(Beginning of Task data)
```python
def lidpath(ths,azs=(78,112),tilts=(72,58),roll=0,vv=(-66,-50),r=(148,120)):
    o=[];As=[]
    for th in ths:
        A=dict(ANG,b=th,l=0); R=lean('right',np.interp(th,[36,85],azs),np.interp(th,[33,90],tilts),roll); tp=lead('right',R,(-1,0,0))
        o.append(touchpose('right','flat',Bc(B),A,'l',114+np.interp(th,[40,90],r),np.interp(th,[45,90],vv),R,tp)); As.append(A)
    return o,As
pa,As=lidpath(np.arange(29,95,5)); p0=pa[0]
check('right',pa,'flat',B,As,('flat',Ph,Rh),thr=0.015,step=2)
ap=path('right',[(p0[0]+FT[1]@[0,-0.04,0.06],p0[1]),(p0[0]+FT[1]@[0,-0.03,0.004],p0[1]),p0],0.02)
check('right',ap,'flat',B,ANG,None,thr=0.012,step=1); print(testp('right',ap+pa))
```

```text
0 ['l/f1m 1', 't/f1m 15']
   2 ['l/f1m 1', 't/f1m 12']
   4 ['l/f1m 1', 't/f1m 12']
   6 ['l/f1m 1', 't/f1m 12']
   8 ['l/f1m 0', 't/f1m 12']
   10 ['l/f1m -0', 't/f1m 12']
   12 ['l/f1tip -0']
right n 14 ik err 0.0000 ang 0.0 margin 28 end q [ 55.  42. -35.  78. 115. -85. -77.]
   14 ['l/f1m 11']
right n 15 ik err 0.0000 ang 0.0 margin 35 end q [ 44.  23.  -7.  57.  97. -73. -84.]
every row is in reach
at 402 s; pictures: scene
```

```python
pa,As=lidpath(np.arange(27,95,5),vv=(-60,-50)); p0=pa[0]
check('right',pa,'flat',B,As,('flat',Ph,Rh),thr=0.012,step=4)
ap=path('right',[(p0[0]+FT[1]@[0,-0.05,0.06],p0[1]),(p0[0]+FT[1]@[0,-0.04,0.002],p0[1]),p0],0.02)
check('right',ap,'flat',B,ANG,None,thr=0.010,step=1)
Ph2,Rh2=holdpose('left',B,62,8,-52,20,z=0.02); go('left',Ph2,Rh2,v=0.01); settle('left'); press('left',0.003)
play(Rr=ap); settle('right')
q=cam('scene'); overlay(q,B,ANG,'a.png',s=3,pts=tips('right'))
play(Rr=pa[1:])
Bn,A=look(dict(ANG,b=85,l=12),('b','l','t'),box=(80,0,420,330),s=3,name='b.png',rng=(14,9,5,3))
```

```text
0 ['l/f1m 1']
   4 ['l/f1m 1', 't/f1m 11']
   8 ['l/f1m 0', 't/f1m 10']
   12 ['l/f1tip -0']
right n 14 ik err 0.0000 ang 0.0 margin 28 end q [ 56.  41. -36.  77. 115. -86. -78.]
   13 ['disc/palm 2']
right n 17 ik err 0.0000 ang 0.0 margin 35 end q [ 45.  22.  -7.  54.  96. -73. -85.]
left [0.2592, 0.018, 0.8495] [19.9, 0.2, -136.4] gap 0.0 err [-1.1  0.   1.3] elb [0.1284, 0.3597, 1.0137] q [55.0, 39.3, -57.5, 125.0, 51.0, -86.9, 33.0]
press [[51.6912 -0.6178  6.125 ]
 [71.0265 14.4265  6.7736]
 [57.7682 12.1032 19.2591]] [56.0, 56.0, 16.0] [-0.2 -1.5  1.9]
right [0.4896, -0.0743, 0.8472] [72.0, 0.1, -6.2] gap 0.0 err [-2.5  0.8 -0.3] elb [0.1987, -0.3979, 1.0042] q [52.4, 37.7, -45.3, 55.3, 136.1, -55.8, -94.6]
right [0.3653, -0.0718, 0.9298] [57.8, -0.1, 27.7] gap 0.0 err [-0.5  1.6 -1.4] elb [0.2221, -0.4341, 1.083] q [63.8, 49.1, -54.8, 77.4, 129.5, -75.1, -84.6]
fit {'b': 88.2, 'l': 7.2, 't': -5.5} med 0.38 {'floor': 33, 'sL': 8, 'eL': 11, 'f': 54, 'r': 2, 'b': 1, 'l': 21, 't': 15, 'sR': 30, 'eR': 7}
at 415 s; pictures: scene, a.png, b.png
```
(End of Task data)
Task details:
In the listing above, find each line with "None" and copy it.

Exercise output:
check('right',ap,'flat',B,ANG,None,thr=0.012,step=1); print(testp('right',ap+pa))
check('right',ap,'flat',B,ANG,None,thr=0.010,step=1)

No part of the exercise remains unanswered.